It turns out that supermassive black holes play a crucial role in the evolution of galaxies by creating the gravitational field that binds stars together. They also swallow nearby dust and gas creating massive jets of energy that themselves create conditions ripe for star formation.

The supermassive black hole at the center of our galaxy has a mass equivalent to about a million suns and a radius about the diameter of Mercury’s orbit around the sun.

But black holes can be much smaller. A black hole with the mass of our Sun would be a few kilometers in size while a black hole with the mass of an asteroid would be the size of a single atom.

There are good reasons to think that black holes in this size range must have been formed early in the universe and that these primordial black still fill the universe.

And that raises an interesting question. If supermassive black holes seed the formation of galaxies, could smaller black holes seed the formation of stars? Could a black hole even sit at the center of our Sun?

Hawking Stars

Now we have an answer thanks to the work of Matthew Caplan at Illinois State University, and colleagues, who calculated the properties that stars would have if they formed in this way. Their conclusion is, yes, it is possible that a black hole sits at the center of our nearest star. But the situation is complex.

Astronomers have suggested for some time that stars may have black holes at their centers. In the 1970s, for example, they discovered that the Sun did not appear to be generating enough neutrinos to match the fusion energy it produced. (Neutrinos are by-products of fusion reactions).

That suggested some of the Sun’s energy must be produced in a different way. Stephen Hawking put forward the idea that all could be explained if the Sun housed a central back hole. In that case, matter falling into this black hole would generate enough energy to make up the difference without producing neutrinos.

The problem was eventually solved by the discovery of neutrino oscillations — that neutrinos rapidly change character as they move through the universe. The oscillations sometimes make them difficult to detect and this leads to the deficit. So the black hole idea was forgotten.

More recently, astronomers have begun to think that primordial black holes may make up much of the missing mass of the universe, the so-called dark matter. This is mass that astronomers can detect by its gravitational effect on visible matter, but cannot see.

Primordial black holes can exist in sizes ranging from asteroid mass to stellar mass. And if they are plentiful, interactions with ordinary matter must be common.

Indeed, one possibility is that black holes seed the formation stars, or at least are present as stars form.
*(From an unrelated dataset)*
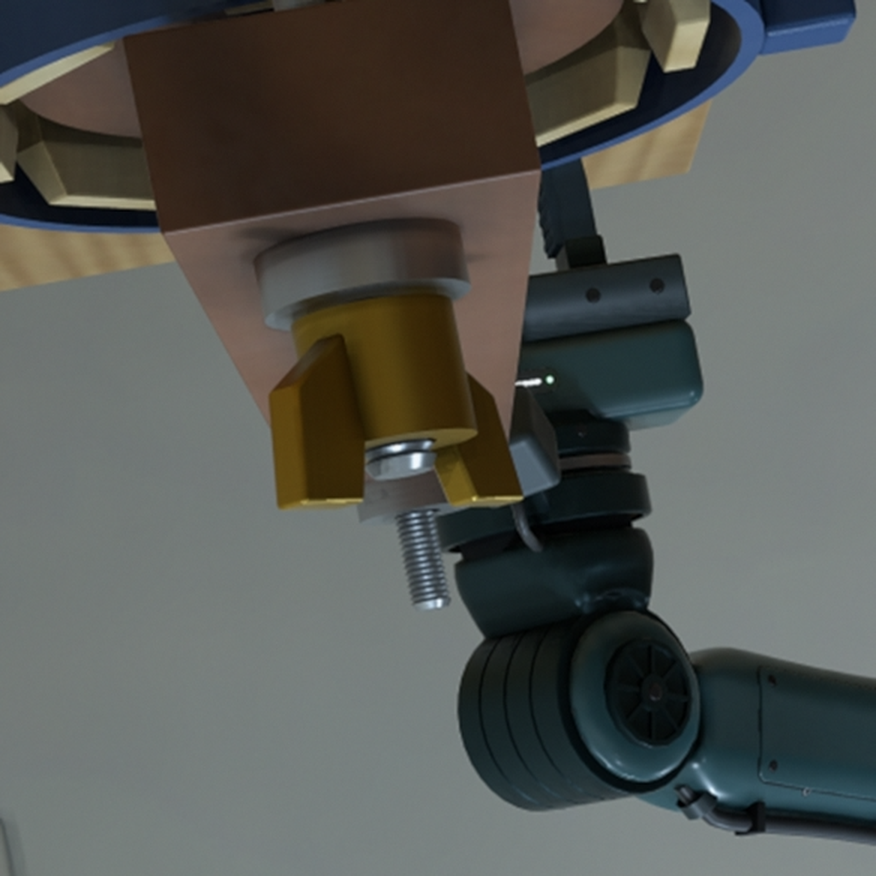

The big question that Caplan and co-investigate is how the presence of a black hole would influence the evolution of a star and whether this would be observable. “Ultimately, the evolution is highly sensitive to the accretion physics,” say Caplan and co in a paper from which the title of this blog post is taken.

They begin by calculating the property of a star with a low mass asteroid-sized black hole at its center. The atomic size of such a black hole makes interactions with matter much less likely than with larger black holes and this has a significant influence on the star’s evolution. “Stars with very low mass primordial black holes could be very long lived with many surviving their entire main sequence phase,” they say.

Larger black holes lead to much more complex behavior, in which the black holes grows rapidly by accretion, eventually eating the entire star.

But even that needn’t mean this process is unlikely. Caplan and co suggest it would lead to a new class of black holes with a mass less than that of our sun. That’s interesting because until now, astronomers had thought black holes of this size could not exist because there is no mechanism to produce them.

Indeed, the team suggest that it could be common for stars to have black holes at their hearts. “As a central black hole does not significantly modify the early phases of evolution, we suggest that many main sequence stars could be harboring central black holes,” they say.

And that includes our Sun.

Planetary Games

The bigger picture here is that if primordial black holes are much more common than previously thought, then they could be the dark matter that astronomers have been looking for. And the evidence could come by looking in more detail at the properties of stars we already know well.

That work is now likely to start in earnest, along with more detailed simulations of exactly how to tell the difference between a star with an internal black hole and one without. Astroseismology — the way sound travels through the star — seems to be key. And the most obvious target for future work is our Sun.

Beyond that, other ideas come thick and fast. If black holes have played a role in the formation of galaxies and stars, could they also play a role in other accretion processes such as the formation of planets? Could there be, or have been, a low mass black hole at the centre of the Earth? Now there’s a question likely to trigger some angry debate. Lyndon-Bell, who died in 2018, would surely have been amused.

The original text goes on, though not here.